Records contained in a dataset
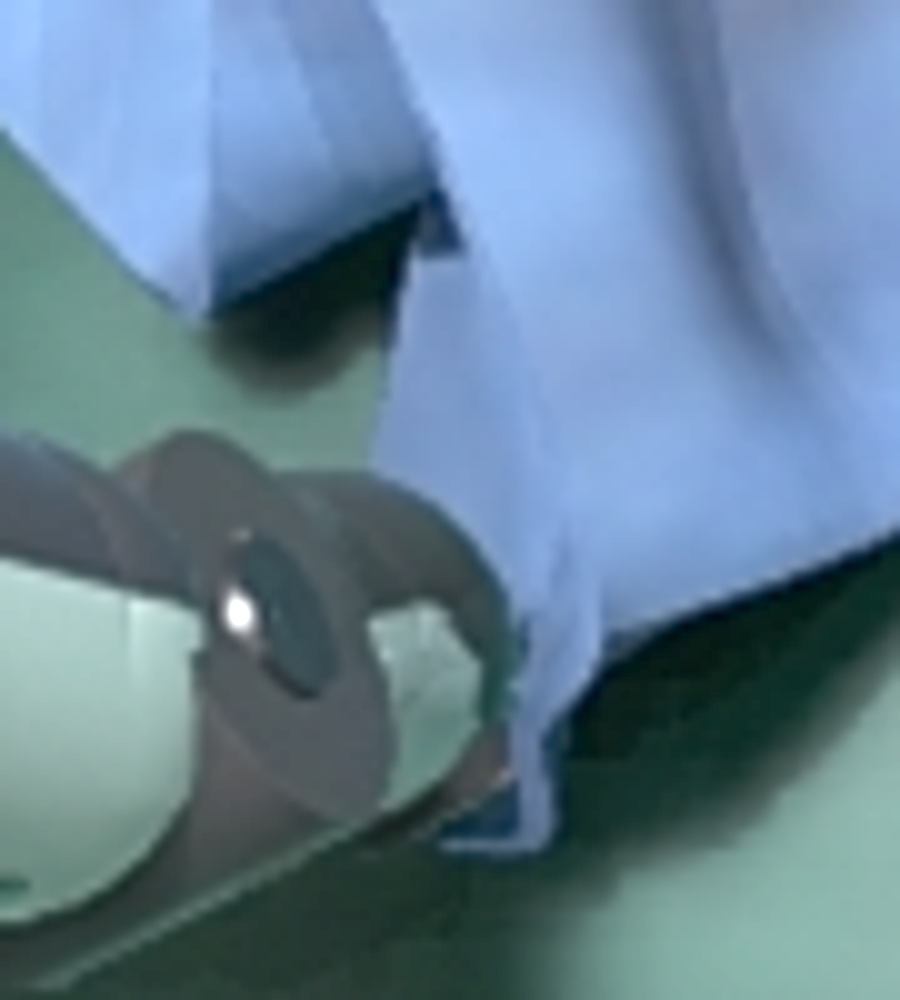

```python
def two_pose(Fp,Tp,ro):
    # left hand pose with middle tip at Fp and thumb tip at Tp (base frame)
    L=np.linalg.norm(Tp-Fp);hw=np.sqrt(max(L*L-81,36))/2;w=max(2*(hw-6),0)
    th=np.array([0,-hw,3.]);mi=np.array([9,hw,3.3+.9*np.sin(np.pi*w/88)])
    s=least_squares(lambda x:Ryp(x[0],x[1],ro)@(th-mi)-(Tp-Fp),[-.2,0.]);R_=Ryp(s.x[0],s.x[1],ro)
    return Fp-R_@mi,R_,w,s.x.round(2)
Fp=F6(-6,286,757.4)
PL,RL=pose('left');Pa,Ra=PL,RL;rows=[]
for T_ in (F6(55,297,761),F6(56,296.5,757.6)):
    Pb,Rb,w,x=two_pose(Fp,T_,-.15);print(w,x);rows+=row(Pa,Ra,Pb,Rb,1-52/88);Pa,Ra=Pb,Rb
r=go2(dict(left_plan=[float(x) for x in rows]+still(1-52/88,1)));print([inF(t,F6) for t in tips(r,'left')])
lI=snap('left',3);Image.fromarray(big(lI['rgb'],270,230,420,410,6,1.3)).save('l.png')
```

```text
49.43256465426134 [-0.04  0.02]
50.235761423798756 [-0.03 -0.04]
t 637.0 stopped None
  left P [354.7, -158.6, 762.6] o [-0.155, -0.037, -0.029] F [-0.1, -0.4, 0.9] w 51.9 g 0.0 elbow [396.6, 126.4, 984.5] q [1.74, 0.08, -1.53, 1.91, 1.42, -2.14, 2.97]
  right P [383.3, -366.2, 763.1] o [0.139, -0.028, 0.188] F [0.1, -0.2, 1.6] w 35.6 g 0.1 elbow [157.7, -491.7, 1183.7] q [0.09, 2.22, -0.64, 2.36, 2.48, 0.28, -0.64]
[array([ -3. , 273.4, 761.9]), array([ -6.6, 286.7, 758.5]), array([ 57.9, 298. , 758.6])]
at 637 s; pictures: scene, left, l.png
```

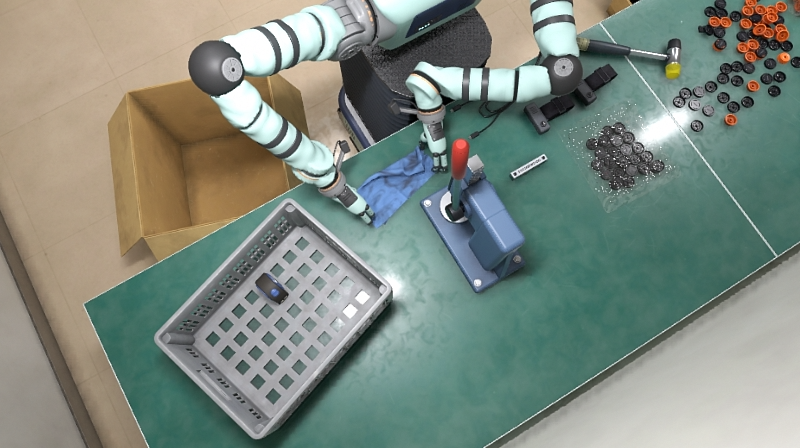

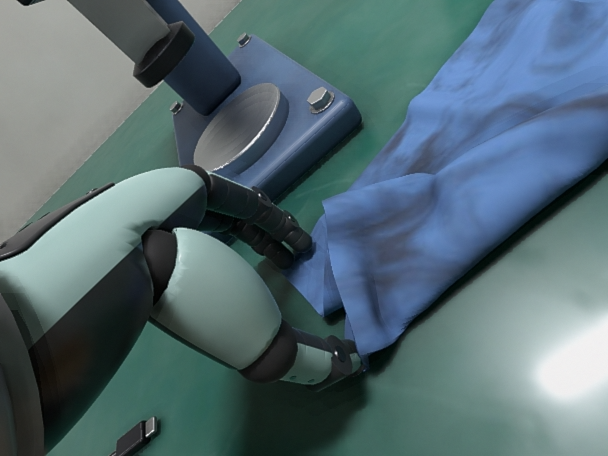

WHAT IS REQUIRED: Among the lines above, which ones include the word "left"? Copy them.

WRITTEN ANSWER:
    # left hand pose with middle tip at Fp and thumb tip at Tp (base frame)
PL,RL=pose('left');Pa,Ra=PL,RL;rows=[]
r=go2(dict(left_plan=[float(x) for x in rows]+still(1-52/88,1)));print([inF(t,F6) for t in tips(r,'left')])
lI=snap('left',3);Image.fromarray(big(lI['rgb'],270,230,420,410,6,1.3)).save('l.png')
  left P [354.7, -158.6, 762.6] o [-0.155, -0.037, -0.029] F [-0.1, -0.4, 0.9] w 51.9 g 0.0 elbow [396.6, 126.4, 984.5] q [1.74, 0.08, -1.53, 1.91, 1.42, -2.14, 2.97]
at 637 s; pictures: scene, left, l.png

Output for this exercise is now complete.